The purpose of this blood serum test is to help detect and evaluate treatment of acute hepatic disease, especially hepatitis, and cirrhosis without jaundice. To help distinguish between myocardial (heart) and liver tissue damage (used with the AST enzyme test). Also to assess hepatotoxicity of some drugs.
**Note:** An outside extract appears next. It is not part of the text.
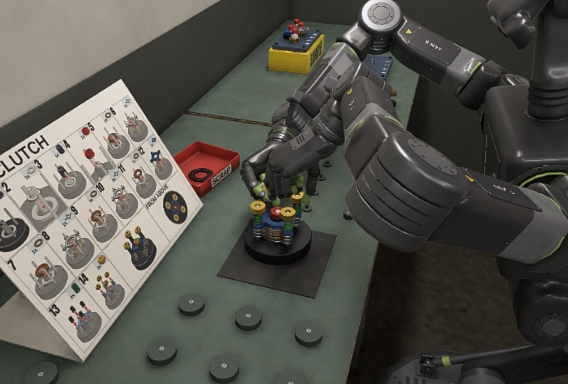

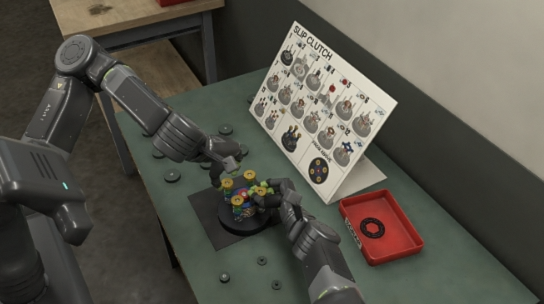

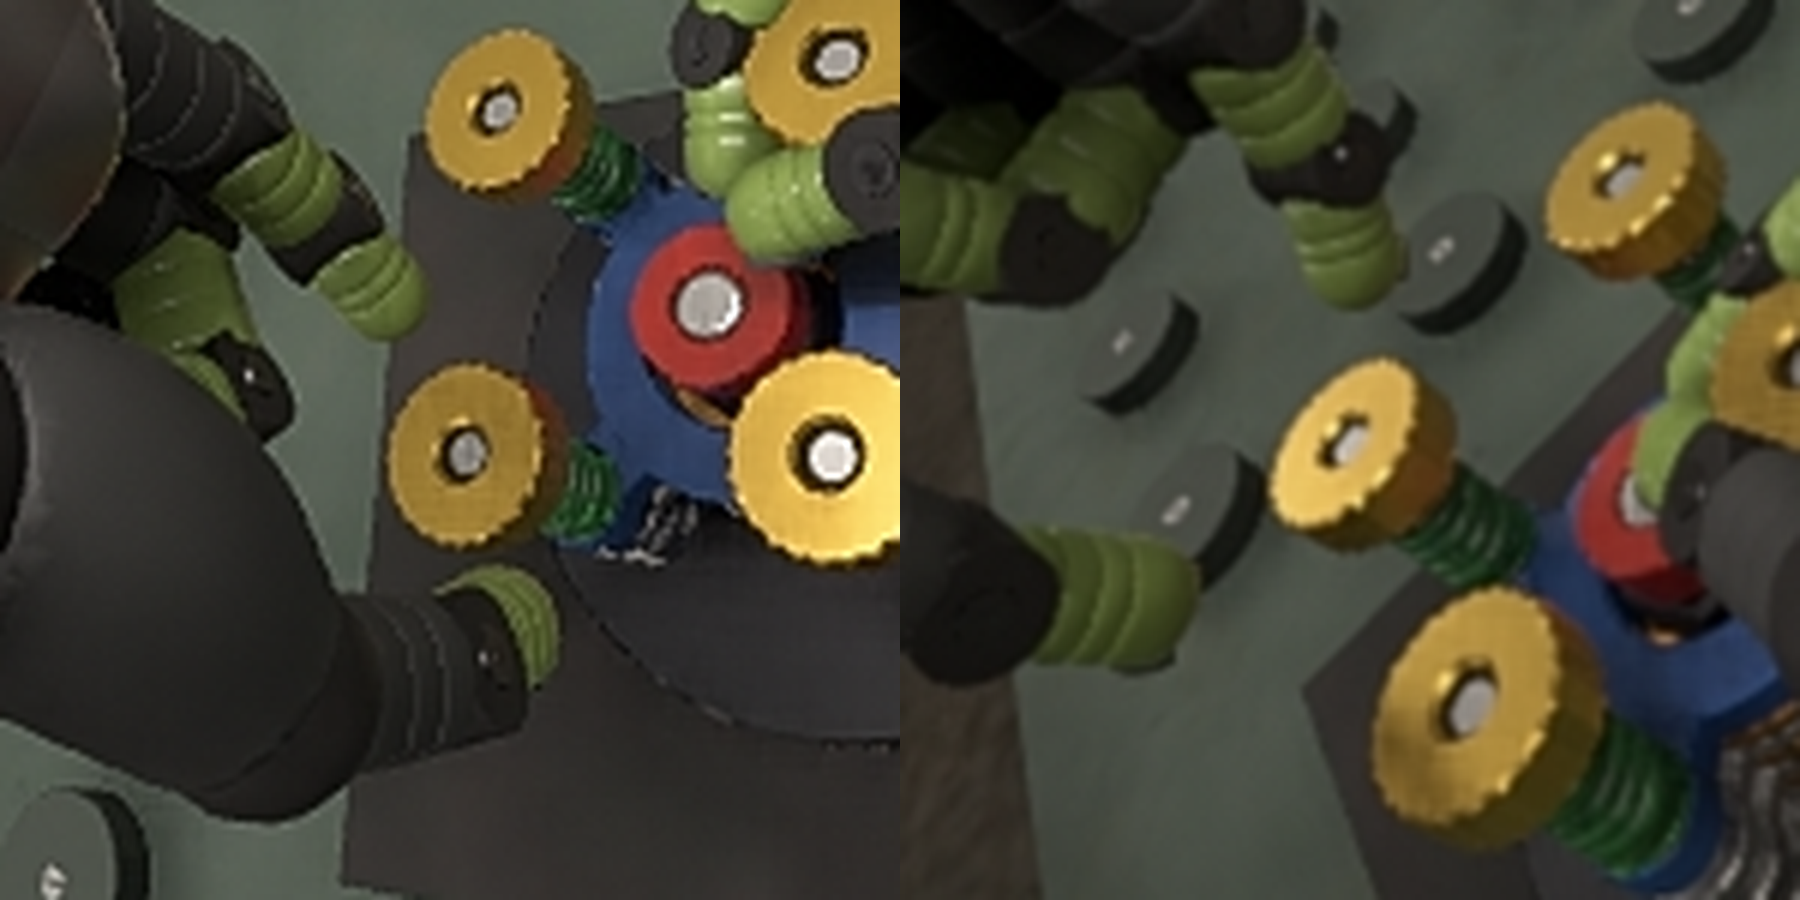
ALT levels by a commonly used method range from 10 to 32 U/L; in women, from 9 to 24 U/L. (There does exist differing ranges used by various laboratories.) The normal range for infants is twice that of adults.

Very high ALT levels (up to 50 times normal) suggest viral or severe drug-induced hepatitis, or other hepatic disease with extensive necrosis (death of liver cells). (AST levels are also elevated but usually to a lesser degree.) Moderate-to-high levels may indicate infectious mononucleosis, chronic hepatitis, intrahepatic cholestasis or cholecystitis, early or improving acute viral hepatitis, or severe hepatic congestion due to heart failure. Slight-to-moderate elevations of ALT (usually with higher increases in AST levels) may appear in any condition that produces acute hepatocellular (liver cell) injury, such as active cirrhosis, and drug-induced or alcoholic hepatitis. Marginal elevations occasionally occur in acute myocardial infarction (heart attack), reflecting secondary hepatic congestion or the release of small amounts of ALT from heart tissue.

Many medications produce hepatic injury by competitively interfering with cellular metabolism. Falsely elevated ALT levels can follow use of barbiturates, narcotics, methotrexate, chlorpromazine, salicylates (aspirin), and other drugs that affect the liver.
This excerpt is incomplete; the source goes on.